Tuesday, January 11, 2011

Swing and a miss.....

That tingle in my nose is back and I am not sure I can stop it this time.  I am praying I make it through the last half hour of work so I can go have a big cry in my car.

After getting cramp like pangs this morning, I just knew I was going to get my period.  I kept trying to stay positive and tell myself, "Maybe it is just implantation bleeding.  Don't stress out."  Who was I kidding.  I know my body so well.  I know every pain, twinge, and need, and this was for sure AF.
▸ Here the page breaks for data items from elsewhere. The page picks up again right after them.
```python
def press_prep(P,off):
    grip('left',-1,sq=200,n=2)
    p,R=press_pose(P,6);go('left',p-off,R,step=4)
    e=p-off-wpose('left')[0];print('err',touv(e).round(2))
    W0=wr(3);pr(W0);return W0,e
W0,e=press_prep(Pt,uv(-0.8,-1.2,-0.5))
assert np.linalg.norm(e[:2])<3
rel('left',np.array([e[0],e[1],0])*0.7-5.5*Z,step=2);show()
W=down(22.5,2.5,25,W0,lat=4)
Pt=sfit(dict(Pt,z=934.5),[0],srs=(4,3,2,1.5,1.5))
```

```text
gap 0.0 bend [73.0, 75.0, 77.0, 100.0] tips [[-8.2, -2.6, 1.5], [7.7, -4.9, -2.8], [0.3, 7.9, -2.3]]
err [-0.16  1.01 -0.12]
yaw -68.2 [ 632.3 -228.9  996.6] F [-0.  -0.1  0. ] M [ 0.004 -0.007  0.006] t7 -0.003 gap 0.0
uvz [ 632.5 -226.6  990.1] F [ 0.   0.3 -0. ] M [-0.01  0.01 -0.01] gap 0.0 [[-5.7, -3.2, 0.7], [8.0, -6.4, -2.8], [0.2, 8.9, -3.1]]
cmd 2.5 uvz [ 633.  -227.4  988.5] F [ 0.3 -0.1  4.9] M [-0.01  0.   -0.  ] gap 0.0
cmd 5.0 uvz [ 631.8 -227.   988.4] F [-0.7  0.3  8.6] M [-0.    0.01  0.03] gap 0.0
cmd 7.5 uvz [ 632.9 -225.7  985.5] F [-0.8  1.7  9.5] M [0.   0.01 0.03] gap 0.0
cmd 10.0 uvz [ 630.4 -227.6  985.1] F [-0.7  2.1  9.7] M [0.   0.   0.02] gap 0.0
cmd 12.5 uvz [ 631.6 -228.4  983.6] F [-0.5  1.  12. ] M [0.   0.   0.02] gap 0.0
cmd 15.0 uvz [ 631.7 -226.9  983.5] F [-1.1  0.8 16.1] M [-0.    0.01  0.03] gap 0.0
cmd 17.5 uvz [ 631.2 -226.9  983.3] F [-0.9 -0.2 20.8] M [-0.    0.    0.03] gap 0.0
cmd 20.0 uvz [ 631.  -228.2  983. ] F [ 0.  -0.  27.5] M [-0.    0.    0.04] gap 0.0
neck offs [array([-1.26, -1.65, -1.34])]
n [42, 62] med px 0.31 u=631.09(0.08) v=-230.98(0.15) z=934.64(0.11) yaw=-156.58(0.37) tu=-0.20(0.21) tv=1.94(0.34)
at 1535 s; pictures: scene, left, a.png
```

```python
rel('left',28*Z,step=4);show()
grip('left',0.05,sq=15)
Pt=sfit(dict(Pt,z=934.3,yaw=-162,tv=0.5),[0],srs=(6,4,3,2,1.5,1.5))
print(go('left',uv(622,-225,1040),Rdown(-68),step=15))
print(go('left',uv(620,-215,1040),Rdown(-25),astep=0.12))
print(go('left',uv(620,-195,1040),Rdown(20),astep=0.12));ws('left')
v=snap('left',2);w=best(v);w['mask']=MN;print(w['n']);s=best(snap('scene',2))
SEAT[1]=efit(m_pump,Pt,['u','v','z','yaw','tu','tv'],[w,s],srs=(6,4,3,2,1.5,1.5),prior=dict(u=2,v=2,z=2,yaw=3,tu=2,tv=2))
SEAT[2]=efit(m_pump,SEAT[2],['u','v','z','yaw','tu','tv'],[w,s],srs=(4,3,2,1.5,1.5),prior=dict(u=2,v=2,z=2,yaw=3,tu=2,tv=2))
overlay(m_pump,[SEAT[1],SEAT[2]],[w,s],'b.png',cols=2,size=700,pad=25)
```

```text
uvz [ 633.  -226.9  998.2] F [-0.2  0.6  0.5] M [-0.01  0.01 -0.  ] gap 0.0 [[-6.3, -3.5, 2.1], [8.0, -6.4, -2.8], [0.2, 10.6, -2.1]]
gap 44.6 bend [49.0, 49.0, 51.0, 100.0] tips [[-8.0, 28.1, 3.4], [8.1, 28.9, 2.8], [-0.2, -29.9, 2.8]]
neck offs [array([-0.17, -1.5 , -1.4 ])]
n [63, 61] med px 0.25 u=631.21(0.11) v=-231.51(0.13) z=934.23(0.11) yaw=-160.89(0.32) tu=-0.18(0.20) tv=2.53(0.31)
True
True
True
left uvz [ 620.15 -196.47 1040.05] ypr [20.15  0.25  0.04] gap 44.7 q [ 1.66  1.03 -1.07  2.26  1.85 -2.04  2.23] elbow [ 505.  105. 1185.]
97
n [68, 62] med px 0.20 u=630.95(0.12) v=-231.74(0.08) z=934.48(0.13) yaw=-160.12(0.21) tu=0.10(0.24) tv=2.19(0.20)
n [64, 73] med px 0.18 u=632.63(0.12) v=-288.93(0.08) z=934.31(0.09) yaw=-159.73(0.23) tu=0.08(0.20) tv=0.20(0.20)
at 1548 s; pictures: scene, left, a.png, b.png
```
I saw pink when I went to the bathroom this morning, but this at 2pm, there it was.  In all of its crimson fury.  I guess I am not surprised that the first IUI wasn't successful.  I had looked at success rates and it wasn't too promising.  I kept telling myself before the procedure that I wasn't going to get excited, I would just see what happens, but damnit!  I was excited.  After the HSG, and learning how awesome Robert's sperm was, I was just so sure that this would work.  Robert and I talked it over and we decided that we would try the Letrozole/IUI for one more cycle and see what happens.  Then we may just stop all treatment and try naturally.
I know I am a tough chick, but I will tell you what, I didn't realize until now, how much this was wearing on me.  It is starting to take its toll.  I had to call Doc Sebastian and I am waiting for his nurse to call back.  She is so awesome and I am really hoping I can hold it together while I talk to her; I doubt it though.

I am still going to take an HPT in the morning to be sure, but this is really a no brainer.

I am going to continue with my "It sucks today but I will be fine tomorrow," routine.  But yea, today, it really sucks and all I want to do is cry.  Life really just isn't fair sometimes.